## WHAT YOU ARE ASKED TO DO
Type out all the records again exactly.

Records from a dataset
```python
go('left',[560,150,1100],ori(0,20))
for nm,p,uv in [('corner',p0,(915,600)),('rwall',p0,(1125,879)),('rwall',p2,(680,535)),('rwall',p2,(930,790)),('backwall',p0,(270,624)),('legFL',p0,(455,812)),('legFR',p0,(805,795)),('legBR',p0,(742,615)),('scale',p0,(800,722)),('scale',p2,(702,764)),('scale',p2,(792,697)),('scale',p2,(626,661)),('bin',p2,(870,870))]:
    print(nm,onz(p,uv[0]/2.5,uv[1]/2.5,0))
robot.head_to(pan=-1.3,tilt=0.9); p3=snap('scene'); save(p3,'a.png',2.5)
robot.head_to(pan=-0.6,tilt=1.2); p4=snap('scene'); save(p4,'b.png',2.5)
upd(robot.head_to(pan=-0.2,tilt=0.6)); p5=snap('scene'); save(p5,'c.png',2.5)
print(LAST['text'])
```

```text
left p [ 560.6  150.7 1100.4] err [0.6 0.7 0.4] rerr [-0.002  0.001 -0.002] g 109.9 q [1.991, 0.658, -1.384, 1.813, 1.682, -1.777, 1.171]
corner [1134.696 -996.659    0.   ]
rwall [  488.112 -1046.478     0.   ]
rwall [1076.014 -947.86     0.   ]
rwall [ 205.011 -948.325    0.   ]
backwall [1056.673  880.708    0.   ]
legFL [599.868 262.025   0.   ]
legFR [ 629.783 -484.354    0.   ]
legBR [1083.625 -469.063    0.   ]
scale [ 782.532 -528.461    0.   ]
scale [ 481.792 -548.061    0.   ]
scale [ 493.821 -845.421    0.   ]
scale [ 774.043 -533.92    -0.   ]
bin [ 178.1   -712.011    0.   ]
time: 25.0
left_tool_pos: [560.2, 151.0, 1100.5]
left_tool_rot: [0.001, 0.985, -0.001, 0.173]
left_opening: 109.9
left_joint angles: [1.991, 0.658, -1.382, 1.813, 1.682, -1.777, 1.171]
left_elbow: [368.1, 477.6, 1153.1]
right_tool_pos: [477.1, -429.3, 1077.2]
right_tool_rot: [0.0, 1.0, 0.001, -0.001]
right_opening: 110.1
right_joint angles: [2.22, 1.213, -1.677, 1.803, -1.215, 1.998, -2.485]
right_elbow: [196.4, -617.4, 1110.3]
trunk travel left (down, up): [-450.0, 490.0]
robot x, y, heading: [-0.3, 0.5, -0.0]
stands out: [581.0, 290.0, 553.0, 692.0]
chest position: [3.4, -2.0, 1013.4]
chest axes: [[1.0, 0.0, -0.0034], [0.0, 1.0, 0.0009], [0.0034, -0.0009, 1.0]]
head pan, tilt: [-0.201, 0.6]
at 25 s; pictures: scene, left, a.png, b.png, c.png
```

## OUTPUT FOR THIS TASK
```python
go('left',[560,150,1100],ori(0,20))
for nm,p,uv in [('corner',p0,(915,600)),('rwall',p0,(1125,879)),('rwall',p2,(680,535)),('rwall',p2,(930,790)),('backwall',p0,(270,624)),('legFL',p0,(455,812)),('legFR',p0,(805,795)),('legBR',p0,(742,615)),('scale',p0,(800,722)),('scale',p2,(702,764)),('scale',p2,(792,697)),('scale',p2,(626,661)),('bin',p2,(870,870))]:
    print(nm,onz(p,uv[0]/2.5,uv[1]/2.5,0))
robot.head_to(pan=-1.3,tilt=0.9); p3=snap('scene'); save(p3,'a.png',2.5)
robot.head_to(pan=-0.6,tilt=1.2); p4=snap('scene'); save(p4,'b.png',2.5)
upd(robot.head_to(pan=-0.2,tilt=0.6)); p5=snap('scene'); save(p5,'c.png',2.5)
print(LAST['text'])
```

```text
left p [ 560.6  150.7 1100.4] err [0.6 0.7 0.4] rerr [-0.002  0.001 -0.002] g 109.9 q [1.991, 0.658, -1.384, 1.813, 1.682, -1.777, 1.171]
corner [1134.696 -996.659    0.   ]
rwall [  488.112 -1046.478     0.   ]
rwall [1076.014 -947.86     0.   ]
rwall [ 205.011 -948.325    0.   ]
backwall [1056.673  880.708    0.   ]
legFL [599.868 262.025   0.   ]
legFR [ 629.783 -484.354    0.   ]
legBR [1083.625 -469.063    0.   ]
scale [ 782.532 -528.461    0.   ]
scale [ 481.792 -548.061    0.   ]
scale [ 493.821 -845.421    0.   ]
scale [ 774.043 -533.92    -0.   ]
bin [ 178.1   -712.011    0.   ]
time: 25.0
left_tool_pos: [560.2, 151.0, 1100.5]
left_tool_rot: [0.001, 0.985, -0.001, 0.173]
left_opening: 109.9
left_joint angles: [1.991, 0.658, -1.382, 1.813, 1.682, -1.777, 1.171]
left_elbow: [368.1, 477.6, 1153.1]
right_tool_pos: [477.1, -429.3, 1077.2]
right_tool_rot: [0.0, 1.0, 0.001, -0.001]
right_opening: 110.1
right_joint angles: [2.22, 1.213, -1.677, 1.803, -1.215, 1.998, -2.485]
right_elbow: [196.4, -617.4, 1110.3]
trunk travel left (down, up): [-450.0, 490.0]
robot x, y, heading: [-0.3, 0.5, -0.0]
stands out: [581.0, 290.0, 553.0, 692.0]
chest position: [3.4, -2.0, 1013.4]
chest axes: [[1.0, 0.0, -0.0034], [0.0, 1.0, 0.0009], [0.0034, -0.0009, 1.0]]
head pan, tilt: [-0.201, 0.6]
at 25 s; pictures: scene, left, a.png, b.png, c.png
```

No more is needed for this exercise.